I guess Walter still hangs around here to comment on this, I hope.


He tends to not comment on postings that are directly about D. You can make what you will of that.


He does, at times.

HN Algolia search should find some.


> C# NativeAOT and Java's GraalVM

I’m not sure these are really a competition or a threat to anything. Go is eating C# and Java’s lunch precisely because these 2 solutions are no where near good enough in the real world.


Go has its niche and C# and Java have theirs. I don't know any emulator written in Go but C# has Ryujinx. Same with some impressive desktop apps like Icons8 Lunacy. C# AoT works fine for them.

Choco one of the best constraint solvers around now compiles with GraalVM and exposes a C-API callable from Python. Try that in Go.


They overlap in a small niche that is server side services/microservices. Pluse I’m not sure emulator startup time is a relevant metric. Jitted C# or Java are faster than AOT in most scenarios other than startup time and initial memory consumption.


Startup time is very important

Some apps get poorly reviewed due to slow startup time

Also 3sec on your dev machine = 10sec on regular machines

Don't be like Microsoft, don't pretend 9 seconds is fast startup time :)

https://www.youtube.com/watch?v=CT7nnXej2K4

"10MinuteMail shared how they used GraalVM and Spring Boot 3 to reduce their startup time from ~30 s down to about 3 ms, and memory usage from 6.6 GB down to 1 GB, with the same throughput and CPU utilization."

https://medium.com/graalvm/graalvm-for-jdk-21-is-here-ee0117...

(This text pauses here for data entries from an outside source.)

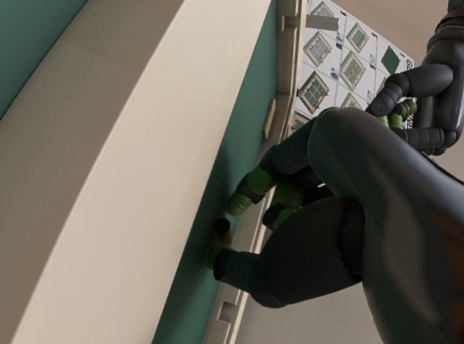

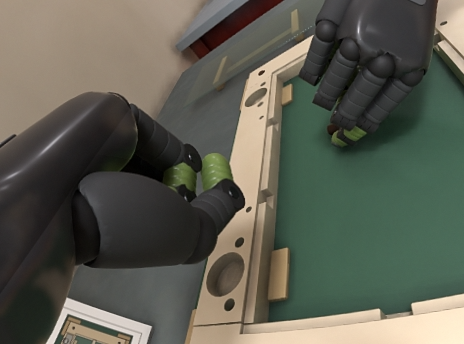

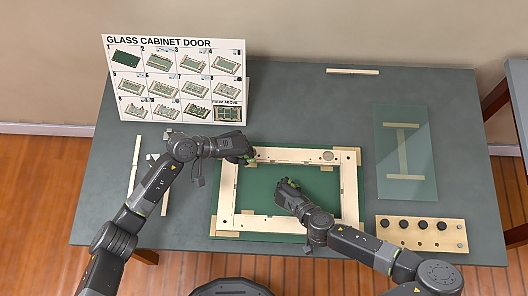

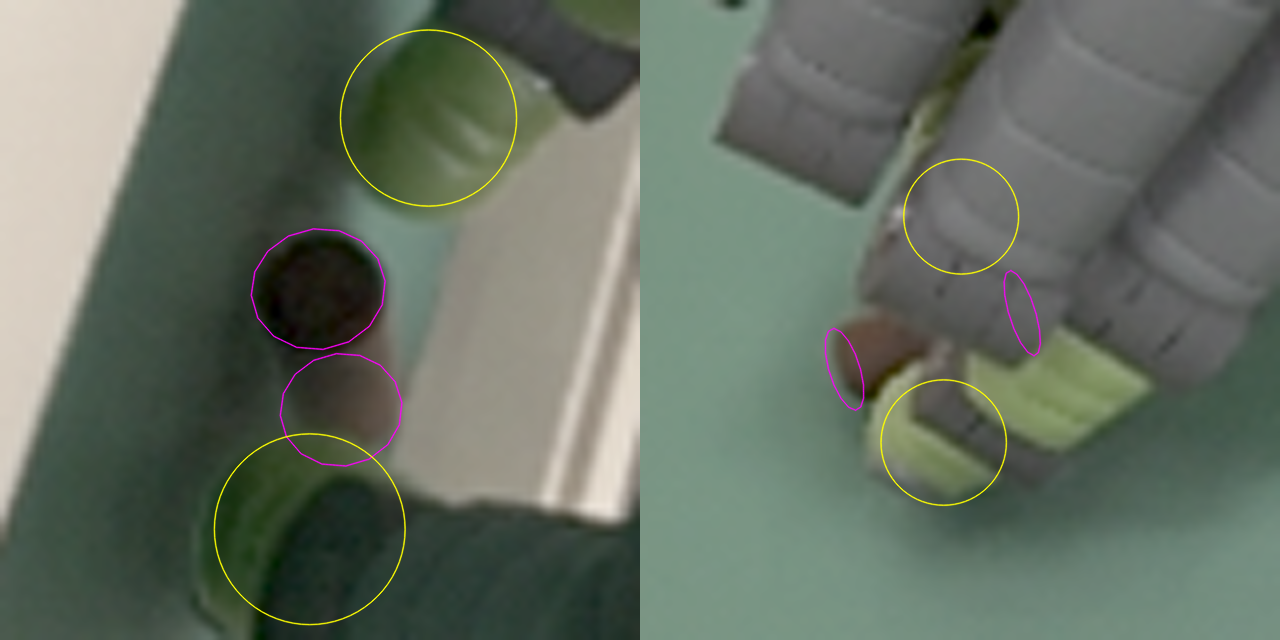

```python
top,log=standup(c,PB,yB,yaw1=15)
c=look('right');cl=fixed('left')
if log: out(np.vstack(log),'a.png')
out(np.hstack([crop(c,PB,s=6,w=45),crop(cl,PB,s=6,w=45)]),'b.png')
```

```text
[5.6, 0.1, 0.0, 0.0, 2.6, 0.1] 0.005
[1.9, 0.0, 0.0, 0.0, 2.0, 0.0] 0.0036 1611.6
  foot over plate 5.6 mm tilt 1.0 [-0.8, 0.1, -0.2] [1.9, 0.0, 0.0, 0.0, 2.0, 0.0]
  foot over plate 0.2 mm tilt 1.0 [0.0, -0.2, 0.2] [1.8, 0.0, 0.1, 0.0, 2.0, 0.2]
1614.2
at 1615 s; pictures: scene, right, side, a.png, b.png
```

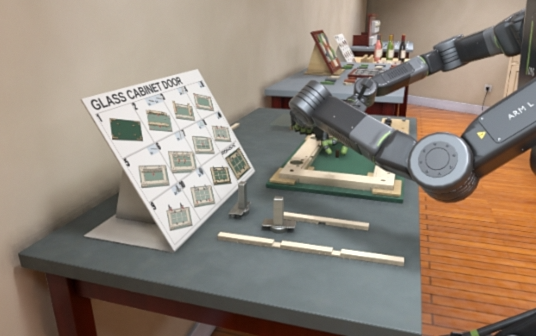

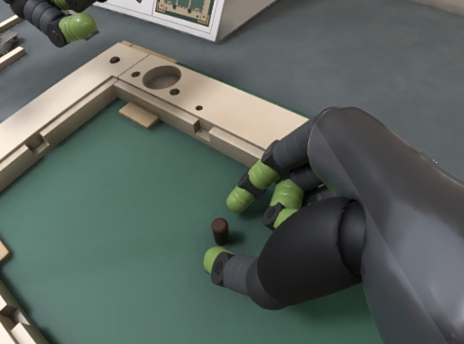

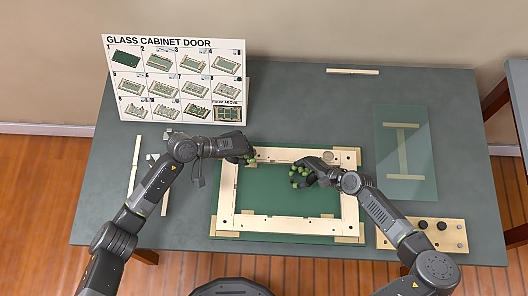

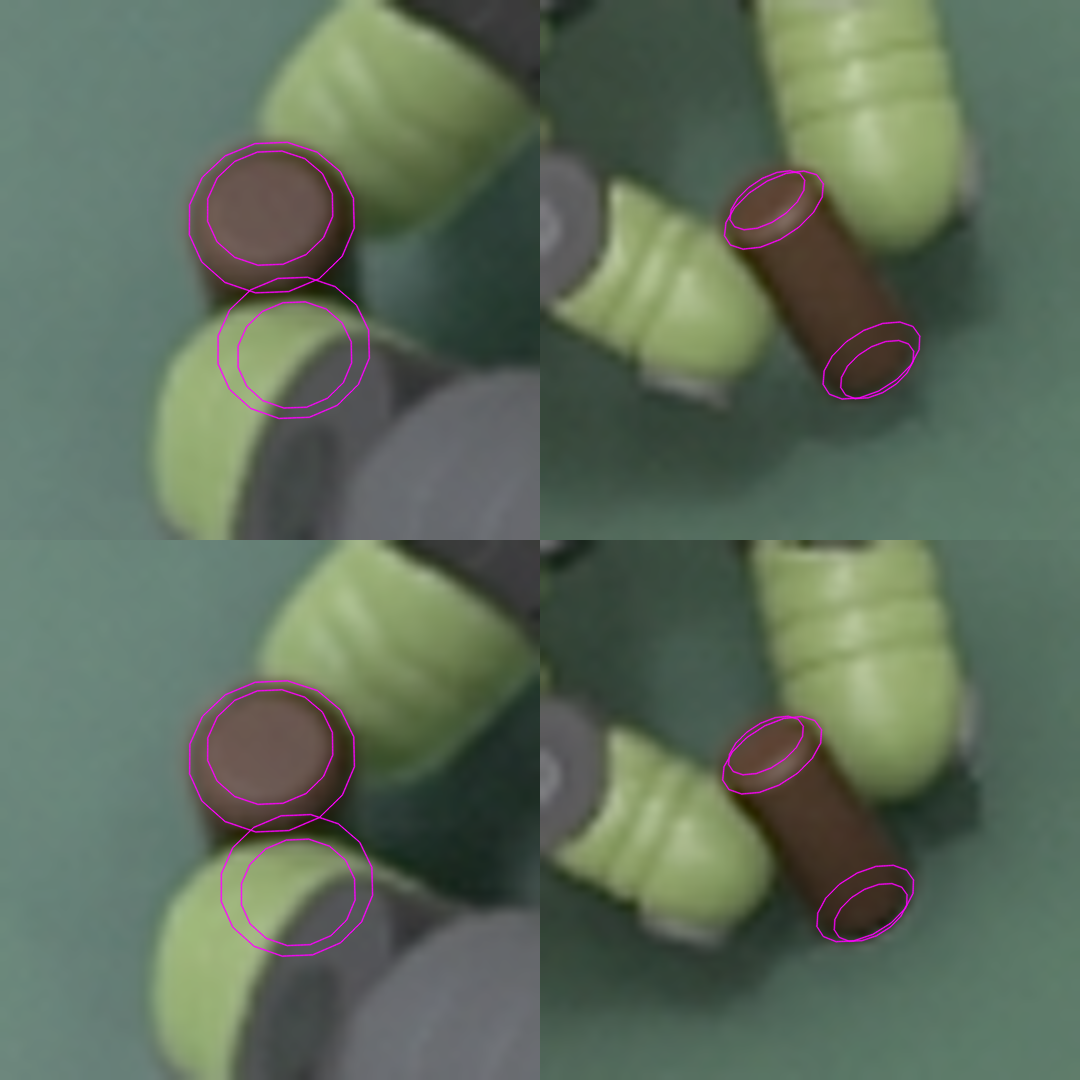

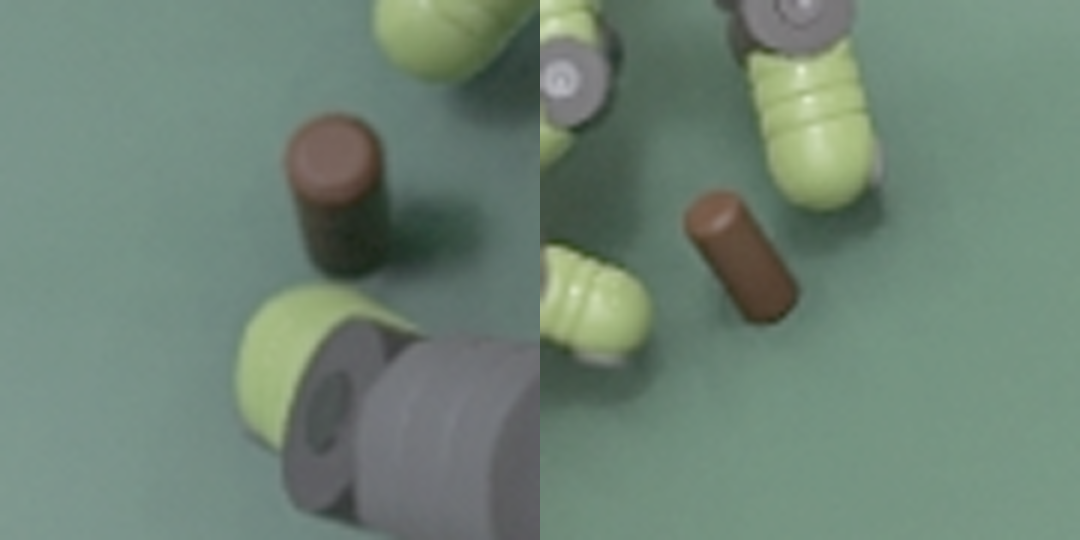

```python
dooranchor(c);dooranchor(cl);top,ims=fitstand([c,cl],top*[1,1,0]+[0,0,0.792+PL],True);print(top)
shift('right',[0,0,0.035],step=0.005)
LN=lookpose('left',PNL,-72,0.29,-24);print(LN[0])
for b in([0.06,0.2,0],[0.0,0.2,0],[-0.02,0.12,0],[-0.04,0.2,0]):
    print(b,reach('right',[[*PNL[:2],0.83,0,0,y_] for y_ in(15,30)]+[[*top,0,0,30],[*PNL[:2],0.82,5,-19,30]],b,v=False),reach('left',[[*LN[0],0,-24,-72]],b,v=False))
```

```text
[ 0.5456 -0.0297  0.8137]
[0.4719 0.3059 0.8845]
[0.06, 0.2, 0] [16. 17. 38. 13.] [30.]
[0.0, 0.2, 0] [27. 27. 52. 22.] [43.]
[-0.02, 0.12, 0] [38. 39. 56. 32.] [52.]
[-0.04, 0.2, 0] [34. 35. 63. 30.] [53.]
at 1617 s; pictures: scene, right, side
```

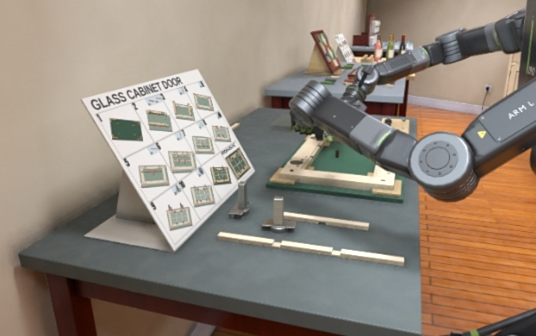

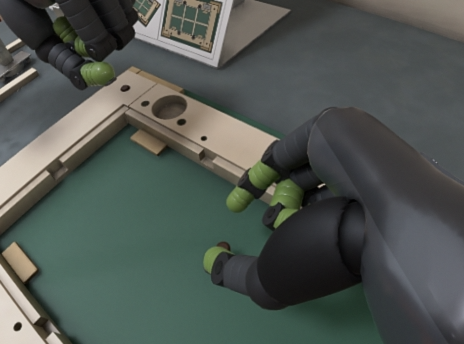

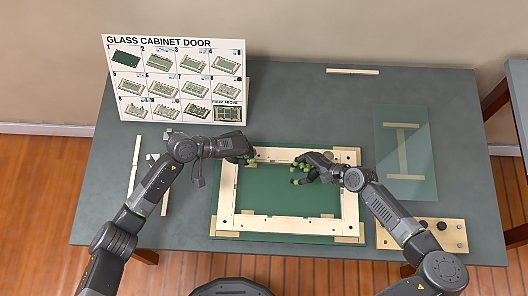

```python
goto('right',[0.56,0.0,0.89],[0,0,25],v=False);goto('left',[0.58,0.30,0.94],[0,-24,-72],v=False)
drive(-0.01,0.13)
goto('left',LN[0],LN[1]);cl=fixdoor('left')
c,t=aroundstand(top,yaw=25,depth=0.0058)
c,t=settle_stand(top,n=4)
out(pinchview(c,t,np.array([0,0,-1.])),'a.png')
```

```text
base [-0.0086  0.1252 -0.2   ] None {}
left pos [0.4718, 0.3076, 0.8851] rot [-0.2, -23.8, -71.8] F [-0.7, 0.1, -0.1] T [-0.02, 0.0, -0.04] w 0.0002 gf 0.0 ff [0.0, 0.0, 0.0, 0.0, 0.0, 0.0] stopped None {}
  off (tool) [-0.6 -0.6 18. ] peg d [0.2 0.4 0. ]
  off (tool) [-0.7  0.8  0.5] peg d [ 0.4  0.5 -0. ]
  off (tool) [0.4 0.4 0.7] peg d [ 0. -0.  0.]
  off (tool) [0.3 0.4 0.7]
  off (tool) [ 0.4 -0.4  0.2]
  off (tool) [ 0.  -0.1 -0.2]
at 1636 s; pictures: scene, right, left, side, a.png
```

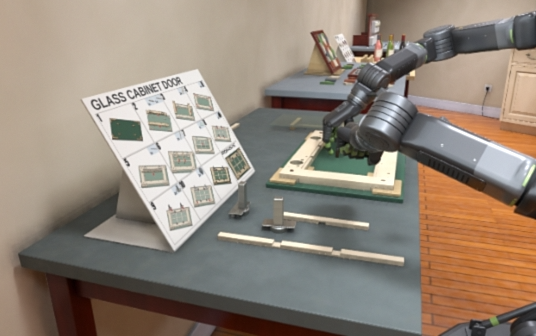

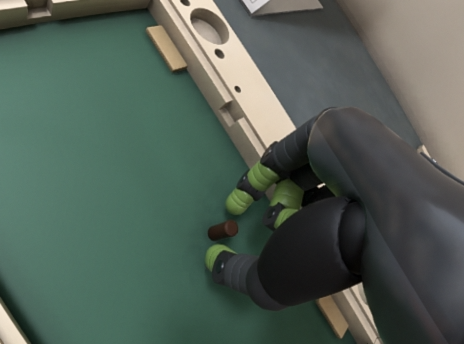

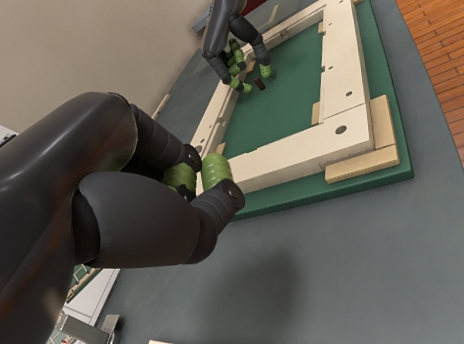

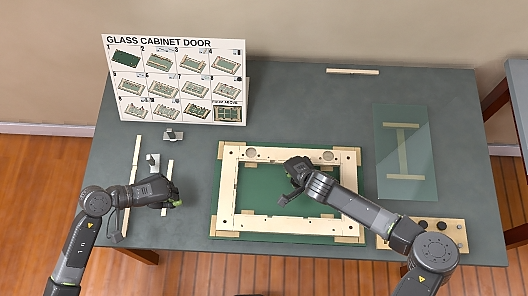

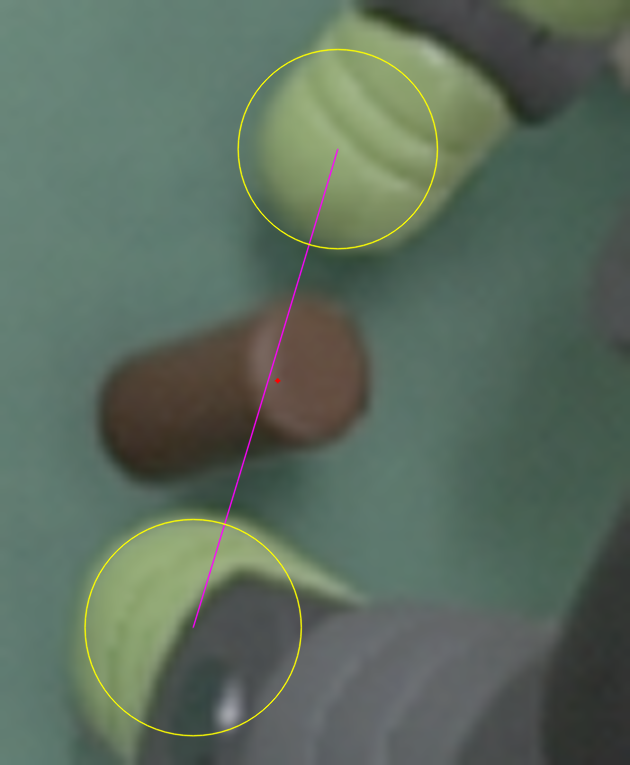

> Jitted C# or Java are faster than AOT in most scenarios other than startup time and initial memory consumption.

Why are is so many people saying this, as it doesn't seem to be true. At lest from what I have seen so far. I know that theoretically jitted can be faster, in in practice it's almost never. From C# benchmarks I have seen, in case jitted is faster than AOT, it's only by minuscule few percent. But when AOT is faster it is often a lot faster. And I am not talking about startup time.


Startup time is definitely relevant for any kind of user-facing application. I'm sure the JIT versions are actually faster since both languages (specially Java) have features that benefit greatly from it.

But if I'm loading a constraint solver into my Python app I don't want it to drag a massive JVM around and take 3 seconds to load up. Same with an emulator, most emulators load up in milliseconds.


Outside Kubernetes and DevOps, hardly anyone cares Go exists.


I agree with you, Go is ahead, but as I said, they are catching up quite fast


I wanted to play around with Dlang a couple of times. But the few times I've tried, it was quite a hassle to setup a dev environment to start with my preferred tooling. Some concrete points:

- the Dlang plugin for the JetBrain suite (Clion) is quite limited and requires the dmd compiler

- the dmd compiler is not in Debian...

- for dmd you have to manually download .debs and hoping to pick a compatible version

- dub, ldc and gdc are in Debian but then don't mix & match nicely with the external dmd

I know these are all just tiny issues, but they add up...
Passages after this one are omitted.